Trouwens, ook op de verruiming van de externe vrijheid valt wel het een en ander af te dingen. Als mensen ouder dan zeventig jaar de mogelijkheid hebben om relatief eenvoudig uit het leven te stappen en dat een trend zou worden, dan is het niet denkbeeldig dat zij zich onder druk gezet voelen om van die mogelijkheid dan ook maar gebruik te maken. Wie een ‘kostenpost’ wordt voor de gezondheidszorg, zou zich bijna schuldig gaan voelen, als hij desondanks zijn leven zou willen voortzetten.
We moeten om meerdere redenen mensen niet de mogelijkheid bieden om uit het leven te stappen. Integendeel, we moeten ze uit alle macht helpen om weer de essentiële waarde van hun leven te ontdekken. Als ons zorgstelsel of onze ouderenopvang daarin tekortschiet, is het onze taak om die te verbeteren en een menselijker gezicht te geven. Het op ruime schaal bieden van hulp bij levensbeëindiging zou wel eens een prikkel kunnen wegnemen om adequate zorg te bieden aan ouderen.
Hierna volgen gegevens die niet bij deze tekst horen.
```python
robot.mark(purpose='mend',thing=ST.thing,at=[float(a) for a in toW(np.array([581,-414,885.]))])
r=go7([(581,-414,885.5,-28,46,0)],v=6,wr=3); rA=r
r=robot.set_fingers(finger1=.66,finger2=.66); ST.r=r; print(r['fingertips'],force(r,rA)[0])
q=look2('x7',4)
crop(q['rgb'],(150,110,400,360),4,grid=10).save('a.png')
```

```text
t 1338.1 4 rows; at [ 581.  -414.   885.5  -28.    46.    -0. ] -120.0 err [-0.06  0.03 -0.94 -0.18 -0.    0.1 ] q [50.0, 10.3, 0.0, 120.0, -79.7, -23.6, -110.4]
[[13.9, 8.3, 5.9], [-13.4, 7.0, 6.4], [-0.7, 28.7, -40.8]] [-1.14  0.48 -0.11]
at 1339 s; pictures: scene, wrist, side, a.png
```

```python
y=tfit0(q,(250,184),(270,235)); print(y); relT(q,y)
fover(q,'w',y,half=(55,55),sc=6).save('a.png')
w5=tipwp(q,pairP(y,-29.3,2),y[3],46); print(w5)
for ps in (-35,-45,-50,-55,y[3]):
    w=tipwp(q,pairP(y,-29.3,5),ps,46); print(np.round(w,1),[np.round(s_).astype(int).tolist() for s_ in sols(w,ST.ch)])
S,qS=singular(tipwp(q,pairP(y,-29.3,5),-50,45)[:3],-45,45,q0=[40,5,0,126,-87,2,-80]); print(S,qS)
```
Zeker nu de vergrijzing voor de deur staat, doen we er goed aan ons af te vragen of onze aandacht niet te eenzijdig uitgaat naar jonge en gezonde mensen die produceren en consumeren en daardoor economisch interessant zijn. Oude mensen zijn ook levende mensen. En de meesten van ons worden tegenwoordig tamelijk oud. Jongeren en mensen van middelbare leeftijd zouden er goed aan doen zich dat te realiseren. De conclusie kan dan ook niet anders luiden dan dat het voorstel van het burgerinitiatief Uit Vrije Wil onethisch en ondoordacht is.
De KNMG wil in haar standpunt vasthouden aan een medische grondslag, dat wil zeggen een conditie die kan worden gekwalificeerd als een ziekte of een combinatie van ziekten en klachten, om van uitzichtloos en ondraaglijk lijden te kunnen spreken, dat de grondslag vormt voor euthanasie en hulp bij suïcide. Zij aanvaardt daarmee niet het criterium van het ‘voltooid leven’. Toch streeft ook zij in haar standpunt naar een verruiming van de mogelijkheden voor levensbeëindigend handelen op verzoek door haar oproep aan artsen om de Euthanasie wet minder restrictief toe te passen en de ruimte die deze wet biedt in zijn volle omvang te benutten, wanneer zij worden geconfronteerd met verzoeken om euthanasie en hulp bij suïcide. Wat kunnen we echter in de toekomst verwachten? Er is onmiskenbaar een maatschappelijke druk om de bestaande mogelijkheden voor levensbeëindigend handelen te verruimen. Het burgerinitiatief Uit Vrije Wil ontving 116.871 steunbetuigingen.23 57,7% van 800 ondervraagde huisartsen gaf aan zich soms onder druk gezet te voelen door patiënten en hun familieclan om euthanasie uit te voeren.24 We hebben in de afgelopen decennia kunnen waarnemen dat de criteria voor euthanasie en hulp bij suïcide onder druk van de maatschappelijk discussie erover steeds verder zijn opgerekt. Het zou mij niet verbazen als na verloop van tijd ook een als voltooid beschouwd leven, zonder dat er sprake is van een medische aandoening, als een geldig motief voor levensbeëindigend handelen op verzoek zal worden gezien.